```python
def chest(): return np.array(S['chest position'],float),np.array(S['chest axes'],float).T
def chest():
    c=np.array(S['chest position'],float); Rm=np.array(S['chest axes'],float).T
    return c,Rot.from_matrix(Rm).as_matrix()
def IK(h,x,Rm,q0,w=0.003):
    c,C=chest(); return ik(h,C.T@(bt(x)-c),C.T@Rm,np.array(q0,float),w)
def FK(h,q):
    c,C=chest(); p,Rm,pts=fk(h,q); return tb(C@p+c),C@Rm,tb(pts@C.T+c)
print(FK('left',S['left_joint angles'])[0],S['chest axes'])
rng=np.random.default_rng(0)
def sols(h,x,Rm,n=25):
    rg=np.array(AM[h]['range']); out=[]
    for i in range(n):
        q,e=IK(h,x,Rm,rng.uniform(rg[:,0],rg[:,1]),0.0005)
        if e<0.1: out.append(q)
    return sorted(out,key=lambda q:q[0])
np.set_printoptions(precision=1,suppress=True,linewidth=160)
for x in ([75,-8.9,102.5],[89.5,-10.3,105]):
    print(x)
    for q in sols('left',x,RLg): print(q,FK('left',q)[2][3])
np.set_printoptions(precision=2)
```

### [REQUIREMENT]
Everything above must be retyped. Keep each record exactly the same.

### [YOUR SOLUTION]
```python
def chest(): return np.array(S['chest position'],float),np.array(S['chest axes'],float).T
def chest():
    c=np.array(S['chest position'],float); Rm=np.array(S['chest axes'],float).T
    return c,Rot.from_matrix(Rm).as_matrix()
def IK(h,x,Rm,q0,w=0.003):
    c,C=chest(); return ik(h,C.T@(bt(x)-c),C.T@Rm,np.array(q0,float),w)
def FK(h,q):
    c,C=chest(); p,Rm,pts=fk(h,q); return tb(C@p+c),C@Rm,tb(pts@C.T+c)
print(FK('left',S['left_joint angles'])[0],S['chest axes'])
rng=np.random.default_rng(0)
def sols(h,x,Rm,n=25):
    rg=np.array(AM[h]['range']); out=[]
    for i in range(n):
        q,e=IK(h,x,Rm,rng.uniform(rg[:,0],rg[:,1]),0.0005)
        if e<0.1: out.append(q)
    return sorted(out,key=lambda q:q[0])
np.set_printoptions(precision=1,suppress=True,linewidth=160)
for x in ([75,-8.9,102.5],[89.5,-10.3,105]):
    print(x)
    for q in sols('left',x,RLg): print(q,FK('left',q)[2][3])
np.set_printoptions(precision=2)
```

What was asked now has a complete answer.